MDSL! (mentally disturbed sick laugh)

John
Cavallo Offline
#4 Posted:
Joined: 01-05-2004
Posts: 2,796
as far as kids are concerned, i'm glad that there are still parents who haven't bought the PC-is-how-to-be line and can still protect their kids from it.

can you imagine the fate of a kid whose parents would just go along with what the "expert" said here? the poor kid would be DOOMED to a lifetime of institutionalization in the mental health zoo. :P

and then, as if pushing kids around with this crap wasn't bad enough, now it's as though it's illegal to be a free-thinking ADULT. i used to roll my eyes when an uber-conservative buddy of mine would ramble on about the "nanny state." now i'm starting to see it coming to fruition more and more.

even IF it's "a good idea" to wear safety belts, i HATE it that it's been enacted into a LAW. and, yes, in law enforcement that's against the party line, and yes, i have seen people thrown through vehicles. i still say it should be an individual ADULT'S CHOICE.

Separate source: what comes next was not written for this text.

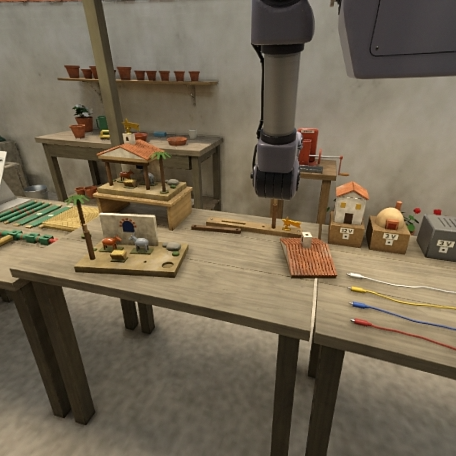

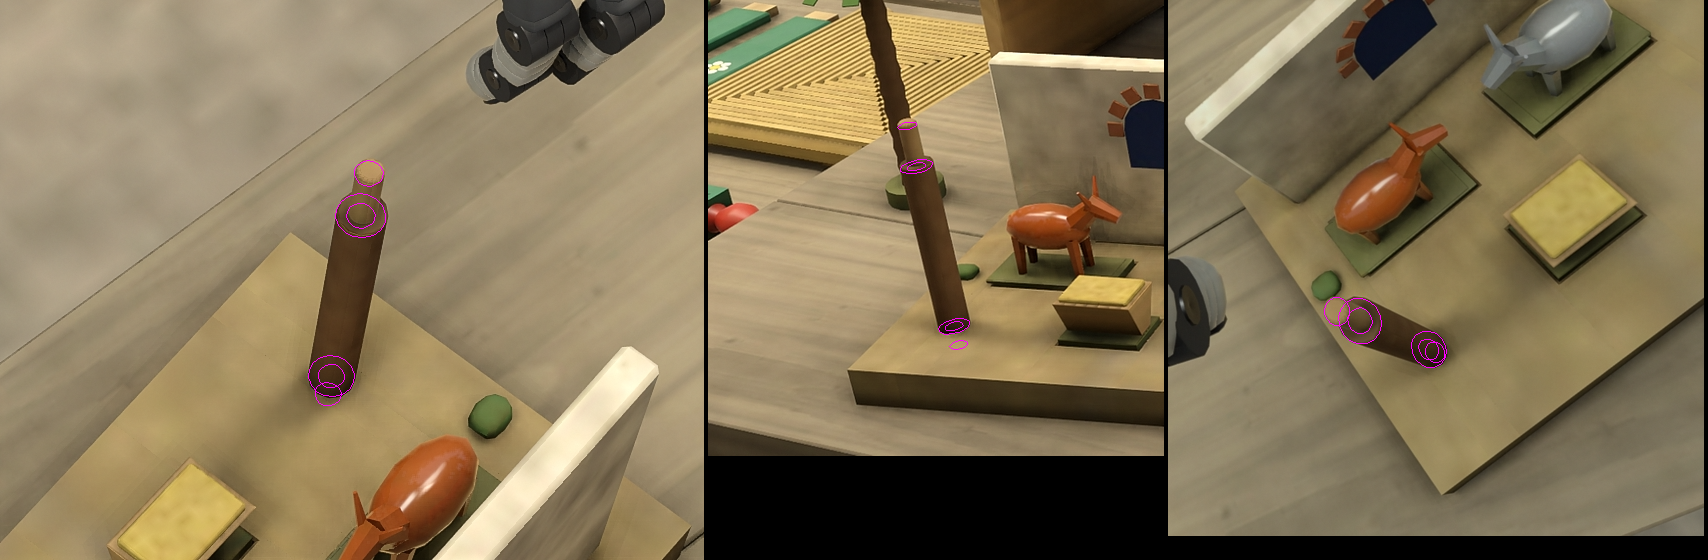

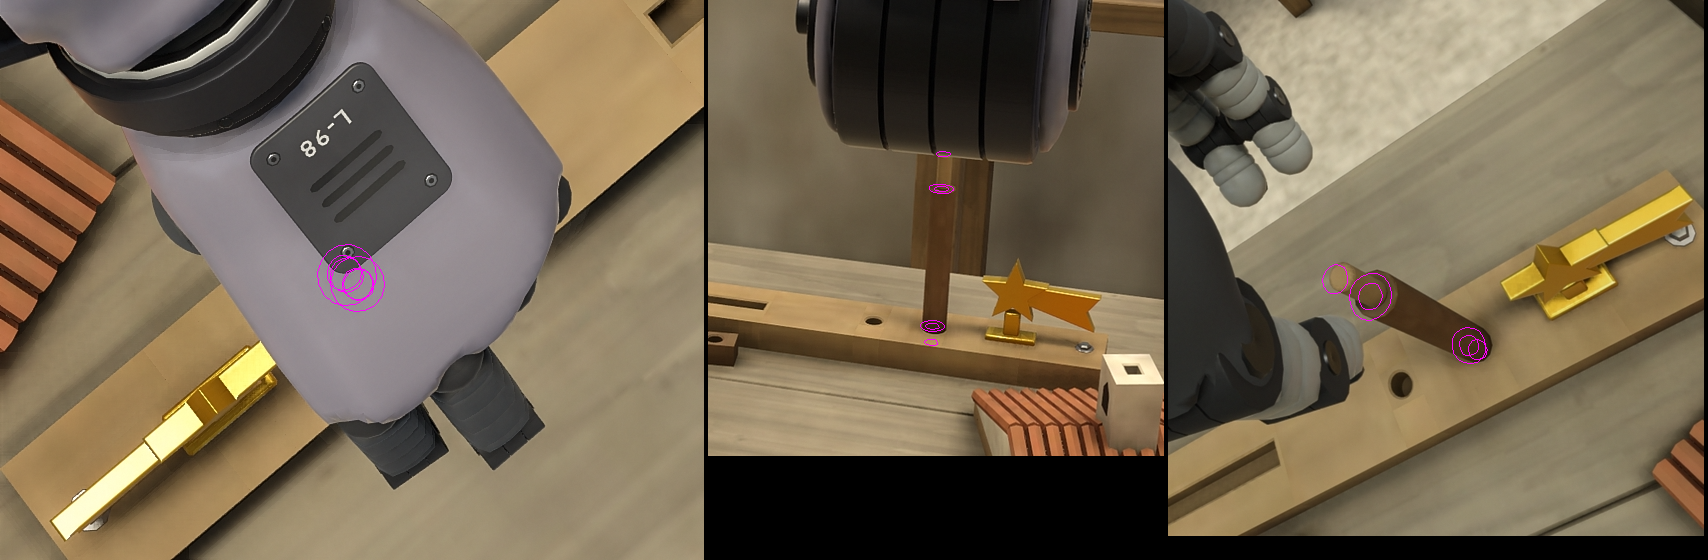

hell, i've also seen people get into accidents trying to belt up -- they see a cop and try to hurry and wiggle into it so they don't get a ticket, and then BOOM! they rearend someone, run off the road, you name it.

alcohol: at 18, we'll trust you with an M-16, but we just can't trust you with a beer!

oh, and if your state doesn't knuckle under and make it age 21 for alcohol and make it law to buckle up, then the feds will REALLY put the screws to you -- you won't make it 21 or over? fine! we'll take away money for your schools and your roads and MUAHAHAHA!

smoking: i wonder how many folks started up their own businesses so they could run the show on their own? too bad, mr. and ms. entrepreneur! if WE say you can't have smokers in your business or establishment, then that's THAT!

we just can't trust these darn business owners to make their own decisions!

yeah, ask a few of the bars and restaurants that are going to go out of business if THEY think it's "a good idea" to let the gubmint dictate who may and may not be in there.

you know what's really weird?

you can be a convicted murderer, but you can enjoy a pint or three in o'malley's bar without a hassle.

if you are a convicted child molester, you can help yourself to a few slices at giovanni's pizzaria, and no one will bother you in the least.

if you killed a family of four by your drunk driving, you can step right in to joe's steak house and enjoy the finest filet mignon they offer, kick back and have a couple of glasses of port while you digest your meal. you won't hear a peep from patron or staff either one.

but if you're a SMOKER -- GET OUT!!!!
Steve*R Offline
#5 Posted:
Joined: 07-23-2001
Posts: 1,858
The "letter" is an urban legend and has appeared under a variety of bylines for at least a decade. I believe it had its genesis as part of one of George Carlin's early stand-up routines. While it's been considerably embellished for a written format, the punch line is still basically the same; the kids are lined up alphabetically, and little Zelda always gets the black crayon.